Copper has had a torrid time this last five months. From a high of almost $9000/ton the price has fallen steadily to well under $4000/ton today. However the market has bounced back recently and on November 26, LME stocks actually fell for the first time since October. So could this be the start of the bounce back for copper?
Like aluminum, copper has been sold as the dollar has strengthened. The market is in over supply and demand has certainly dropped in the developed world and many of the emerging markets. But at the same time, there has been a tight processing market for concentrates causing supply side issues. Miners, processors and smelters have been at the forefront of cutting production to try and accommodate the falling demand. Copper will benefit from the infrastructure investments planned for China and be bought forward in Europe and North America (in Europe at least there will not be significant new infrastructure spend. It will largely be planned projects brought forward earlier than scheduled). Hopes of an increase in demand and the support of production cuts have, for the time being, halted the slide.
The buying interest on the futures markets has largely been short covering rather than a return of the bulls.

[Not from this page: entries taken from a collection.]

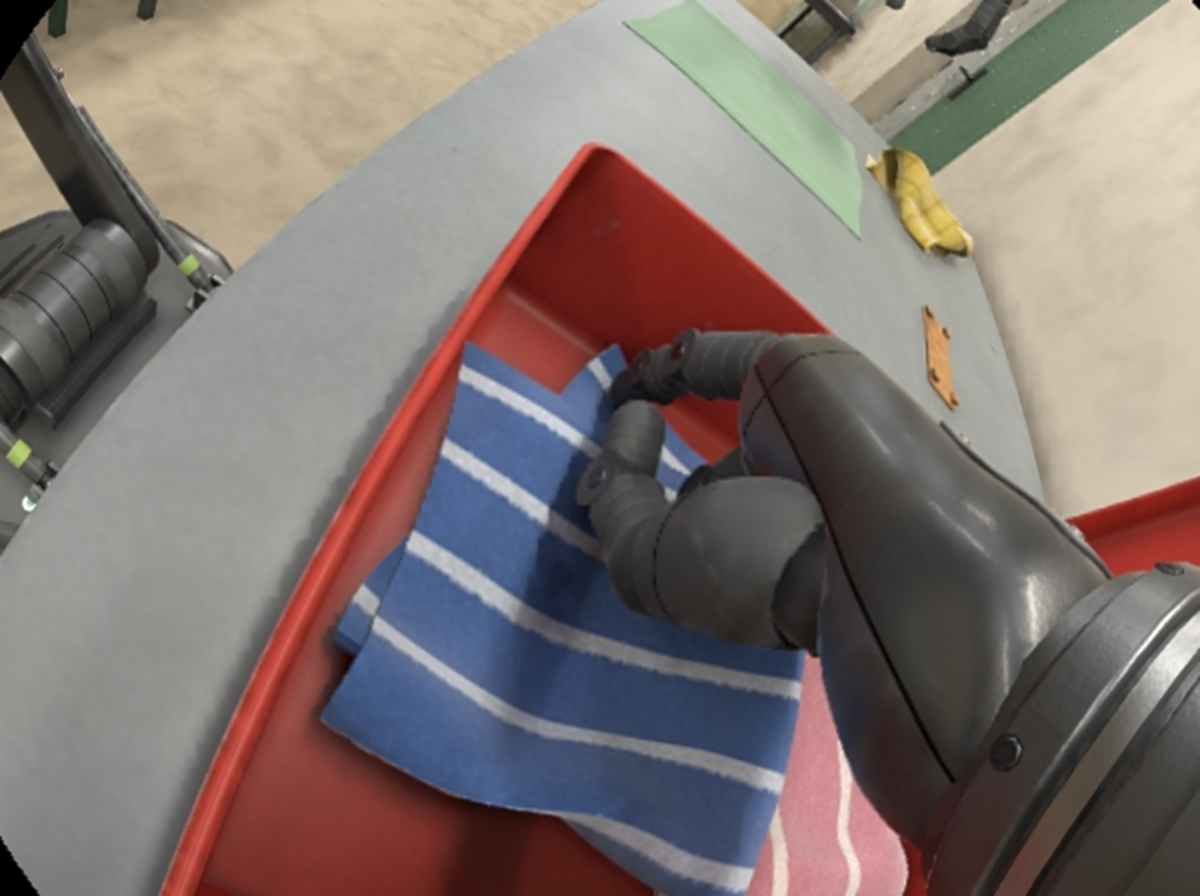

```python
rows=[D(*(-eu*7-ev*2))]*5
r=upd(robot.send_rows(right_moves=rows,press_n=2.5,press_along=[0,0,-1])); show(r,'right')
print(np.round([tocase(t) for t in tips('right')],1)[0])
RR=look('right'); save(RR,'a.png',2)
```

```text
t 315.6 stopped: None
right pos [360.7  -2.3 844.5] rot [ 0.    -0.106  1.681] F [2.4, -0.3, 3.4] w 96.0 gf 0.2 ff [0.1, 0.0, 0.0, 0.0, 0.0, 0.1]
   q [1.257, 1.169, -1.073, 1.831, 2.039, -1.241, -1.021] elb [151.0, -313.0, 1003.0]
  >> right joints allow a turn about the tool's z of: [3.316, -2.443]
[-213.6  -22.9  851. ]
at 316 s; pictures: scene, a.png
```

Physical demand has not picked up yet either for primary or scrap. At these price levels, most producers are still making money. The cost of production is thought to be below $3000/ton. Although the infrastructure projects will provide some support for copper, rallies are likely to be short lived – weighed down by the high inventory levels and generally low demand. In the longer term, demand is likely to come back strongly but that may not be until 2011 or beyond. In the meantime, price movements are likely to be short lived and buyers should look to cover their requirements on the dips and steer clear of the rallies.
Whatever the temptation to cover far forward, it is unlikely the bulls will make a return anytime soon. If the dollar strengthens again we could even see further falls.